Secretamente, Eric esperaba que esa carta se perdiera entre todas las demás. O que Eleanor se cayera al río Hudson y la corriente se la llevara a miles de kilómetros para atormentar a otros niños. ¡Era mala y envidiosa y, si Santa Claus no podía verlo por su carta, no se merecía tener un trineo mágico!

Eric no había pedido un solo juguete. Y su regalo de Navidad no era nada egoísta porque servía tanto para su padre como para él.

Habían pasado dos años desde que su madre se marchó. Entonces tenía cinco y medio, casi seis. Ya habían puesto el árbol de Navidad en el salón… y entonces se marchó. Y después todo fue tristeza.

Las primeras navidades sin ella fueron difíciles, sobre todo porque Eric esperaba que volviese. Pero las últimas fueron peores. Su padre ni siquiera se molestó en poner el árbol. Dejaron a Thurston, su labrador negro, en una residencia canina y se fueron a Colorado a esquiar. Los regalos de Navidad ni siquiera estaban envueltos y sospechaba que Santa Claus no había pasado por allí porque estaban en un dúplex con una chimenea muy estrecha.

– Niño, tú eres el siguiente.

Una de las ayudantes de Santa Claus, vestida con una casaca de lunares rojos y mallas verdes, había abierto la verja y lo miraba con gesto de impaciencia. En la casaca llevaba una etiqueta con su nombre: Twinkie.

Él dio un paso adelante, tan nervioso que apenas recordaba lo que tenía que decir.

– ¿Qué vas a pedirle a Santa Claus? -le preguntó Twinkie.

Eric la miró, receloso.

– Eso es un secreto entre él y yo.

La ayudante soltó una risita.

– Ah, el viejo acuerdo de confidencialidad entre Santa Claus y los niños.

– ¿Eh?

– Nada, nada.

– ¿Tú lo conoces bien?

– Como todos sus ayudantes.

– Pues podrías echarme una mano -dijo Eric entonces, sacando el sobre del bolsillo. Si Santa Claus no recordaba quién era, a lo mejor Twinkie podría recordárselo-. Necesito que lea mi carta. Es muy, muy, muy importante -añadió, sacando un paquete de chicles del bolsillo-. ¿Tú crees que él…?

Twinkie observó el sobre.

– Eric Marrin, ¿eh?
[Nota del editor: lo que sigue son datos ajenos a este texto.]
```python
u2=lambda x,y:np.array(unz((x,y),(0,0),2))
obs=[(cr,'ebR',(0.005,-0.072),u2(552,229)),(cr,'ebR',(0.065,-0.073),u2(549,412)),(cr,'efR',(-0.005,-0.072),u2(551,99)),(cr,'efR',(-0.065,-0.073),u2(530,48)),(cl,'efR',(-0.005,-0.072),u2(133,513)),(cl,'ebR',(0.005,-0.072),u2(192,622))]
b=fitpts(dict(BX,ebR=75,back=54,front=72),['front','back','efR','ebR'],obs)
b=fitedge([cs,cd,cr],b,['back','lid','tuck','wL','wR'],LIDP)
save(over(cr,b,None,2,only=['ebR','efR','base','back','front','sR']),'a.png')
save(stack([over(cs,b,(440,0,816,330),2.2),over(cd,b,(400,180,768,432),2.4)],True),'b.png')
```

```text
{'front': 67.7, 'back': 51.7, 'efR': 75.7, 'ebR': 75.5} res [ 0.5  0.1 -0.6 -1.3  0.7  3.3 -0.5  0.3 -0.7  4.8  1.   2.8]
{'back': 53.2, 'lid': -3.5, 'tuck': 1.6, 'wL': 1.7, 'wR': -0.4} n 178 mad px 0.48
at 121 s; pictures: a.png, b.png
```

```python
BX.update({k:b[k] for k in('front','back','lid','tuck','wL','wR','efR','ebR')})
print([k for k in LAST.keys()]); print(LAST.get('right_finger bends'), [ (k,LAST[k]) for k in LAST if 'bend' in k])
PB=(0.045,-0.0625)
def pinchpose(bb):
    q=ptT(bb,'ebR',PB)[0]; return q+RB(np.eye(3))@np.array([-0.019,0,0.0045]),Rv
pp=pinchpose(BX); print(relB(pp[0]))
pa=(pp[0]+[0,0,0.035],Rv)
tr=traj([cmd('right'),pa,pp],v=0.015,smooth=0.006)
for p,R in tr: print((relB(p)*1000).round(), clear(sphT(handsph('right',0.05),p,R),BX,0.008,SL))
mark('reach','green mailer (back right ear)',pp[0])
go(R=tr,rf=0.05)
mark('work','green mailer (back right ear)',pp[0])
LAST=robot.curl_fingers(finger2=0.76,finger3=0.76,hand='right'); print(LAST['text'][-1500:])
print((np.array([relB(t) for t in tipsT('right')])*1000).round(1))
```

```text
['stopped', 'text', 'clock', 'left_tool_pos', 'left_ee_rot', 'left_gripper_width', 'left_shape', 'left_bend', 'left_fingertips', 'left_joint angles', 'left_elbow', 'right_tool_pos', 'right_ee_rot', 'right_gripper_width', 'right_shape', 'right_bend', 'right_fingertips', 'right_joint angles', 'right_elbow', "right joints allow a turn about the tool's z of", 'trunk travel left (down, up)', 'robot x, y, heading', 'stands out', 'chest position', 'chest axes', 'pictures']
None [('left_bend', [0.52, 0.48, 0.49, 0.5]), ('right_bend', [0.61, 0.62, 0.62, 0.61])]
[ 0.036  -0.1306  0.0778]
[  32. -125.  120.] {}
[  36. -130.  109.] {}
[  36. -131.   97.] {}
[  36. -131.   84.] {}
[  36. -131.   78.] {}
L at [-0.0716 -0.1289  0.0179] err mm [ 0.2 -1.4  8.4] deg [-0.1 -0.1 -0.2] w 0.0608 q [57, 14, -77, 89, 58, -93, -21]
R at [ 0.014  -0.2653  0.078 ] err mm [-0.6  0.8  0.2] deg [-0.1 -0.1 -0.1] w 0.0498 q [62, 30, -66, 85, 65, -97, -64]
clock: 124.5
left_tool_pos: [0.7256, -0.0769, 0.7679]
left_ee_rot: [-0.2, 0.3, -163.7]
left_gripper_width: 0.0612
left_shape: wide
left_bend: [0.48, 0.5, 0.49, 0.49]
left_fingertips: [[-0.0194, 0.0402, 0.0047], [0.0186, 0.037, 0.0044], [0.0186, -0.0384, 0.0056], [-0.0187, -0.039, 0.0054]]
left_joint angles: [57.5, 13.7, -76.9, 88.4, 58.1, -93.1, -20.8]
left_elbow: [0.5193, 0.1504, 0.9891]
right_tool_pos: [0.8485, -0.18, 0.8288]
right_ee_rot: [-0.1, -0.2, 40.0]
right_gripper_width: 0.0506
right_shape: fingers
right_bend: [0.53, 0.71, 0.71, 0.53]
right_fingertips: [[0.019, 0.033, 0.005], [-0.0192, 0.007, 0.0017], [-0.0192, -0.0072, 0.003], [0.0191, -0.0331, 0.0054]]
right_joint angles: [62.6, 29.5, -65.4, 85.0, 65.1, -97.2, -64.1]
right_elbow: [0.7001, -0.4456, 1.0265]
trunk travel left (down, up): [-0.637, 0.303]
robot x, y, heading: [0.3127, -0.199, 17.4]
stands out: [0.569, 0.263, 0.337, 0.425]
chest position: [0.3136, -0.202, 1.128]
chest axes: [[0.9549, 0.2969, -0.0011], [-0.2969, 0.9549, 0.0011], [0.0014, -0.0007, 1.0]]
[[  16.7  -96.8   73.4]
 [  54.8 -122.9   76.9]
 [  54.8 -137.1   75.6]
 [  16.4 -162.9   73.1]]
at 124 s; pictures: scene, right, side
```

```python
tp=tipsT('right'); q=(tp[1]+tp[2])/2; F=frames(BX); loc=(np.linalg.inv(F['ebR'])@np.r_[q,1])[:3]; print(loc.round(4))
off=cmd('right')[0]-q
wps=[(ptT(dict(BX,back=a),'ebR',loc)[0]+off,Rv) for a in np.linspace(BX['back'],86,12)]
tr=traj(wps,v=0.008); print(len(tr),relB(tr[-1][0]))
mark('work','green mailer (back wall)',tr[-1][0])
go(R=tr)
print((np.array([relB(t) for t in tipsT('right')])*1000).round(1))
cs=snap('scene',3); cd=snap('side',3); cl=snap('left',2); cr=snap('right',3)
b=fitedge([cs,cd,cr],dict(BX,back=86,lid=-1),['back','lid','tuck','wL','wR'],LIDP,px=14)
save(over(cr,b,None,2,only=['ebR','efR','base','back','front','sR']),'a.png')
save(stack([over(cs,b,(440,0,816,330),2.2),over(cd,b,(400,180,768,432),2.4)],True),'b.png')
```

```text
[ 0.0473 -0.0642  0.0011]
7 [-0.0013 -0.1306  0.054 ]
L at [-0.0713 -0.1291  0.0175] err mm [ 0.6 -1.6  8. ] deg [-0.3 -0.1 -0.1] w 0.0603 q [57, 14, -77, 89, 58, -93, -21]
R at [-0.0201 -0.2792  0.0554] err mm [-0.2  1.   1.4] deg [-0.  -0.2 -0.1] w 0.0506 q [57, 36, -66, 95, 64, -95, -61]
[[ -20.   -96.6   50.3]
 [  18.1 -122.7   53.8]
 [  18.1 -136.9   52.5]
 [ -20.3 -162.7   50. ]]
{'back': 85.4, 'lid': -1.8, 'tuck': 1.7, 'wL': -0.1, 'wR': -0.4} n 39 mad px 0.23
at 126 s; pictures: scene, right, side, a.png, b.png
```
Lo siento, pero Santa Claus no acepta sobornos.

– Pero yo…

– Vamos, te toca -dijo ella entonces, empujándolo.

Eric repasó mentalmente todo lo que iba a decir mientras se sentaba sobre la rodilla de Santa Claus, respirando profundamente para darse valor.

Olía a menta y a tabaco de pipa y tenía la barriga muy blandita, así que se apoyó en ella y lo miró a los ojos. Al contrario que su antipática ayudante, Eric vio que aquel hombre era paciente y amable.

– ¿Eres Santa Claus de verdad?

Algunos niños del colegio decían que Santa Claus no era real, pero aquel señor parecía muy real.

El anciano sonrió.

– Claro que sí, jovencito. ¿Cómo te llamas y qué puedo hacer por ti? ¿Qué juguetes quieres para Navidad?

– Me llamo Eric Marrin y no quiero juguetes -contestó él, muy serio.

– ¿No quieres juguetes? Pero todos los niños quieren juguetes en Navidad.

– Yo no. Quiero otra cosa. Algo mucho más importante.

Santa Claus tomó su cara entre las manos.

– ¿Y qué es?

– Yo… quiero un árbol de Navidad con muchas luces. Y quiero decorar mi casa con renos de plástico y espumillón. Quiero galletas de Navidad y villancicos. Y en Nochebuena quiero dormirme delante de la chimenea y que mi padre me suba en brazos a la cama… Y el día de Navidad quiero un pavo y pastel de chocolate…

– Para, para, respira un poco -rió Santa Claus.

Eric tragó saliva, sabiendo que quizá estaba pidiendo un imposible.

– Quiero que sea como cuando mi mamá vivía con nosotros. Con ella la Navidad siempre era especial.

El anciano se quedó callado un momento y Eric pensó que iba a echarlo a empujones de su casita por pedir demasiado. Conseguir juguetes era algo muy fácil para alguien que tiene una fábrica, aunque sea en el Polo Norte, pero su deseo era mucho más complicado.